Февральская революция обладала хотя бы несколькими признаками настоящего кризиса, Октябрьская же сопровождалась беспорядочностью и шумом, которые сообщали ей сходство с пересменкой на фабрике швейных машин. Создавалось впечатление, что революция стала для всех ее участников поводом упиться до положения риз: если что и было ею освобождено, так это винные погреба Зимнего дворца и столичных ресторанов. Солдаты и матросы, за всю свою жизнь ничего, кроме водки, в горло не вливавшие, теперь напивались в стельку царственными «бургундскими» и баснословными «токайскими», заложенными в дворцовые погреба еще при Екатерине Великой. «Доминик» выставил у своих погребов охрану с пулеметами, однако толпа смела ее, за чем последовали сцены попросту безобразные.
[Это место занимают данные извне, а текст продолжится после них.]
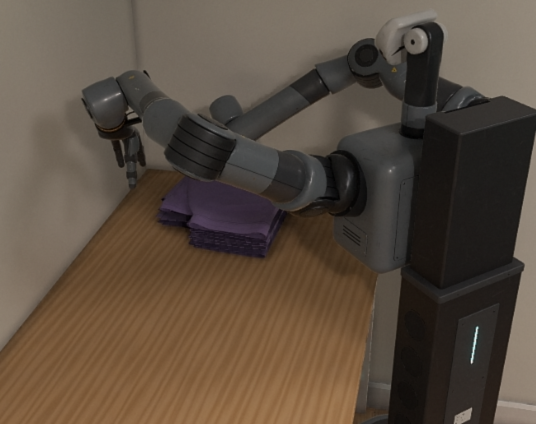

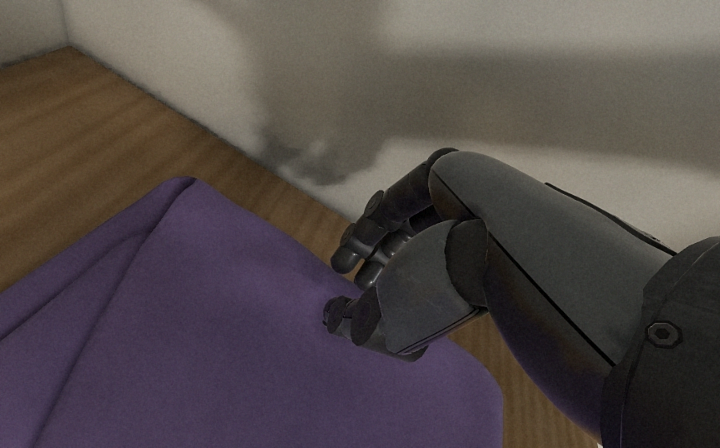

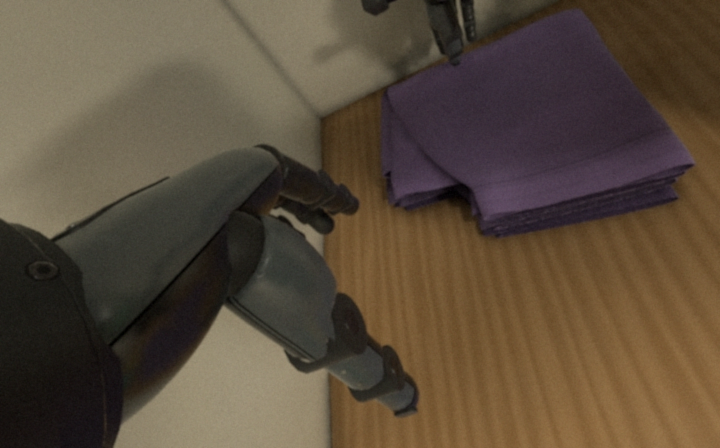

Не менее истовому разграблению подверглись и «Большой медведь» с «Кутаном».
Несколько дней погодя, когда коллективное похмелье ненадолго положило приятный предел революционному загулу, отец призвал меня и Володю в свой кабинет и прозаично известил нас, что считает дальнейшее наше пребывание в Санкт-Петербурге неразумным. Ленин объявил о срочном формировании Красной Армии, в которую, вероятно, будут призваны и молодые люди вроде меня и Володи.
— Вы отправитесь на юг, в Крым, который пока не перешел под власть большевиков. Графиня Панина щедро предложила вам приют в ее поместье под Ялтой. Климат там прекрасный. И совсем близко Ливадия, в которой просил дозволения поселиться несчастный Царь.
Сам я на какое-то время останусь здесь, но остальную семью пошлю в Крым вслед за вами. Я выдвинул мою кандидатуру в члены Учредительного собрания. Выборы его состоятся в назначенный срок. Большевики слабы и власть удержать не сумеют. Милюков шутит, что митингуют они стоя, а не сидя, чтобы легче было разбегаться.
Отец усмехнулся, но по глазам его я понял, что сам он думает иначе.
На следующий день он провожал нас на Николаевском вокзале.
Отправление поезда задерживалось, отец сидел за столиком вокзального ресторана, пил кофе и набрасывал своим текучим почерком статью, надежды на публикацию которой — поскольку большевики уже закрыли все либеральные газеты — представлялись такими же сомнительными, как отправление нашего экспресса.
Чтобы отвлечься от мыслей о происходящем, я стал наблюдать, прислонясь к колонне, за голубями, сидевшими высоко над нами на железных балках. Иногда один из них срывался, шумно хлопая крыльями, с места, описывал неторопливый круг и возвращался к своим компаньонам, — как я завидовал этим заурядным птицам, которых не трогали глупости, творимые под ними люди. Мне и на миг не пришло в голову, что я никогда больше не увижу Санкт-Петербурга, что эта унылая картинка — голуби сырого и холодного Николаевского вокзала — станет одним из самых последних моих воспоминаний о доме. Несколько неспокойных недель, думал я, — и все рассосется. Отец позаботится об этом. И казалось, что его деловито бегавший по бумаге карандаш обещал нам никак не меньшее.